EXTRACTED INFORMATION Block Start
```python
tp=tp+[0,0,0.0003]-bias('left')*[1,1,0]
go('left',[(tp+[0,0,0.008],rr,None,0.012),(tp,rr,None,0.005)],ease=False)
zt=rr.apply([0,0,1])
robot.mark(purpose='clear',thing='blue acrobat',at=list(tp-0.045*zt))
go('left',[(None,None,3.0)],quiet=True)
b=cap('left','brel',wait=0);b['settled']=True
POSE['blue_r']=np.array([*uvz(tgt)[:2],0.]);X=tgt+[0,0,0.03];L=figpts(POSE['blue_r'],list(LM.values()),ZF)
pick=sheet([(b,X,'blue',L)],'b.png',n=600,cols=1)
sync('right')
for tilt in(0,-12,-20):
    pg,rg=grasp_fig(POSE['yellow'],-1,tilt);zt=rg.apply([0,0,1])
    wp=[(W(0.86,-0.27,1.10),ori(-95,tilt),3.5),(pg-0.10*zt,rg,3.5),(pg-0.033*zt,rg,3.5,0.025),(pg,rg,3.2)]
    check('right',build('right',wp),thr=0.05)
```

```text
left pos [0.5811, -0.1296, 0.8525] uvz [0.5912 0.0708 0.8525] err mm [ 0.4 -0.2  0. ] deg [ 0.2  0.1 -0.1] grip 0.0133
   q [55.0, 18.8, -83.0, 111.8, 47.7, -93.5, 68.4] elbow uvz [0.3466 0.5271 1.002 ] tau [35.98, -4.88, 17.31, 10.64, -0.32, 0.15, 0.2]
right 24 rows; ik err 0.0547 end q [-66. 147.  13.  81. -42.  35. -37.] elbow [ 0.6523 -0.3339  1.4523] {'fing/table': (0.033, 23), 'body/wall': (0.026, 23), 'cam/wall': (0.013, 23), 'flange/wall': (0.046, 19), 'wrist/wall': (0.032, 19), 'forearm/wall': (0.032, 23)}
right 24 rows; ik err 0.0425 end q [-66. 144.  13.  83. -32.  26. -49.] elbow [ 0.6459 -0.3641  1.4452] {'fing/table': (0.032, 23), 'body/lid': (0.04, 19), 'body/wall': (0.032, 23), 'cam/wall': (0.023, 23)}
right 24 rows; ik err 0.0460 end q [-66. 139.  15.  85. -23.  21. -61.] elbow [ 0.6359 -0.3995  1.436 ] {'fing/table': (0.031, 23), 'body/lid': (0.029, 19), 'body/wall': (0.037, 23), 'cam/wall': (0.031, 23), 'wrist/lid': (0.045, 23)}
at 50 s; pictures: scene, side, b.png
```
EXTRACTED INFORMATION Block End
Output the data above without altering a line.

```python
tp=tp+[0,0,0.0003]-bias('left')*[1,1,0]
go('left',[(tp+[0,0,0.008],rr,None,0.012),(tp,rr,None,0.005)],ease=False)
zt=rr.apply([0,0,1])
robot.mark(purpose='clear',thing='blue acrobat',at=list(tp-0.045*zt))
go('left',[(None,None,3.0)],quiet=True)
b=cap('left','brel',wait=0);b['settled']=True
POSE['blue_r']=np.array([*uvz(tgt)[:2],0.]);X=tgt+[0,0,0.03];L=figpts(POSE['blue_r'],list(LM.values()),ZF)
pick=sheet([(b,X,'blue',L)],'b.png',n=600,cols=1)
sync('right')
for tilt in(0,-12,-20):
    pg,rg=grasp_fig(POSE['yellow'],-1,tilt);zt=rg.apply([0,0,1])
    wp=[(W(0.86,-0.27,1.10),ori(-95,tilt),3.5),(pg-0.10*zt,rg,3.5),(pg-0.033*zt,rg,3.5,0.025),(pg,rg,3.2)]
    check('right',build('right',wp),thr=0.05)
```

```text
left pos [0.5811, -0.1296, 0.8525] uvz [0.5912 0.0708 0.8525] err mm [ 0.4 -0.2  0. ] deg [ 0.2  0.1 -0.1] grip 0.0133
   q [55.0, 18.8, -83.0, 111.8, 47.7, -93.5, 68.4] elbow uvz [0.3466 0.5271 1.002 ] tau [35.98, -4.88, 17.31, 10.64, -0.32, 0.15, 0.2]
right 24 rows; ik err 0.0547 end q [-66. 147.  13.  81. -42.  35. -37.] elbow [ 0.6523 -0.3339  1.4523] {'fing/table': (0.033, 23), 'body/wall': (0.026, 23), 'cam/wall': (0.013, 23), 'flange/wall': (0.046, 19), 'wrist/wall': (0.032, 19), 'forearm/wall': (0.032, 23)}
right 24 rows; ik err 0.0425 end q [-66. 144.  13.  83. -32.  26. -49.] elbow [ 0.6459 -0.3641  1.4452] {'fing/table': (0.032, 23), 'body/lid': (0.04, 19), 'body/wall': (0.032, 23), 'cam/wall': (0.023, 23)}
right 24 rows; ik err 0.0460 end q [-66. 139.  15.  85. -23.  21. -61.] elbow [ 0.6359 -0.3995  1.436 ] {'fing/table': (0.031, 23), 'body/lid': (0.029, 19), 'body/wall': (0.037, 23), 'cam/wall': (0.031, 23), 'wrist/lid': (0.045, 23)}
at 50 s; pictures: scene, side, b.png
```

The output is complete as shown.